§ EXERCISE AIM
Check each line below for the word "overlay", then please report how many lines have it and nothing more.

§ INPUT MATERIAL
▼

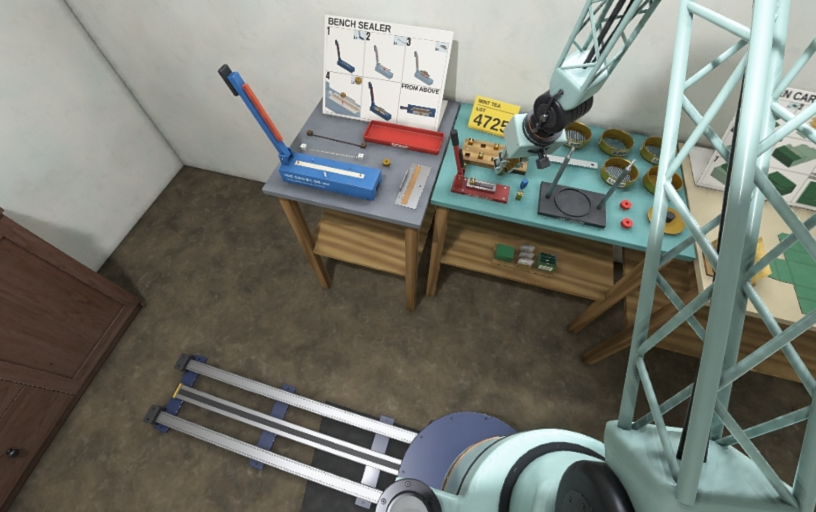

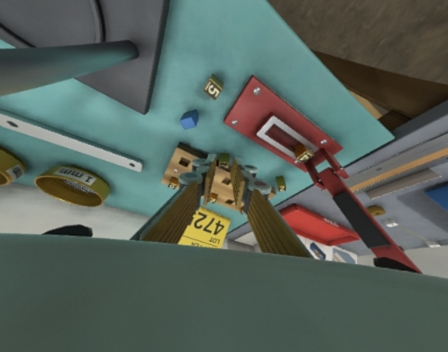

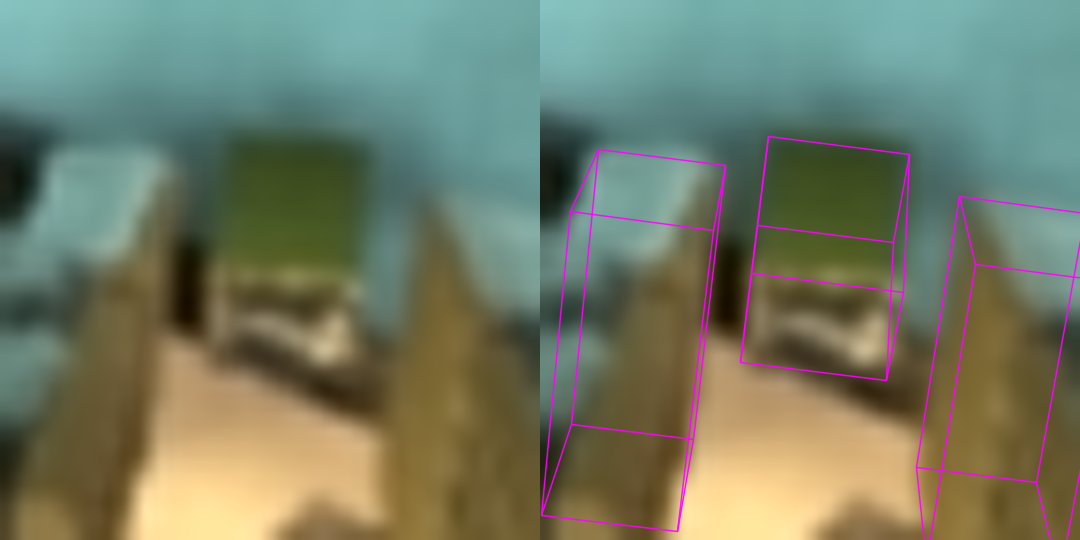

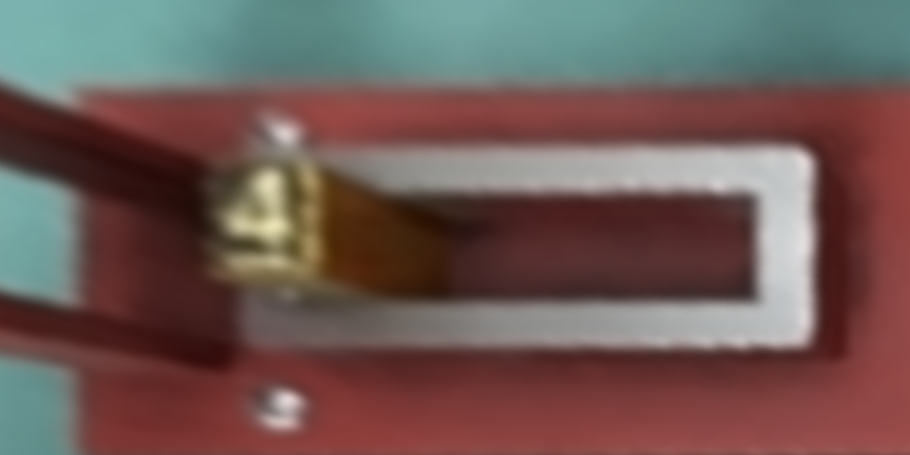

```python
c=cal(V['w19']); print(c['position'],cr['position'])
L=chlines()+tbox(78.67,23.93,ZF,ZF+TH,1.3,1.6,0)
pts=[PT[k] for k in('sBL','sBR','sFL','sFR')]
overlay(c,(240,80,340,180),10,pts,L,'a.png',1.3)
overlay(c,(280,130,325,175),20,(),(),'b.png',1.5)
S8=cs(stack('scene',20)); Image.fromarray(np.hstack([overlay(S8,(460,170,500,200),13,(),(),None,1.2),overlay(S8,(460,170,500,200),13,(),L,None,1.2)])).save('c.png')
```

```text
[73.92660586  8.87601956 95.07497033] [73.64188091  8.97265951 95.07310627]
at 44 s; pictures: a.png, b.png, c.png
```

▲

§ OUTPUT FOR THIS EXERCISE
3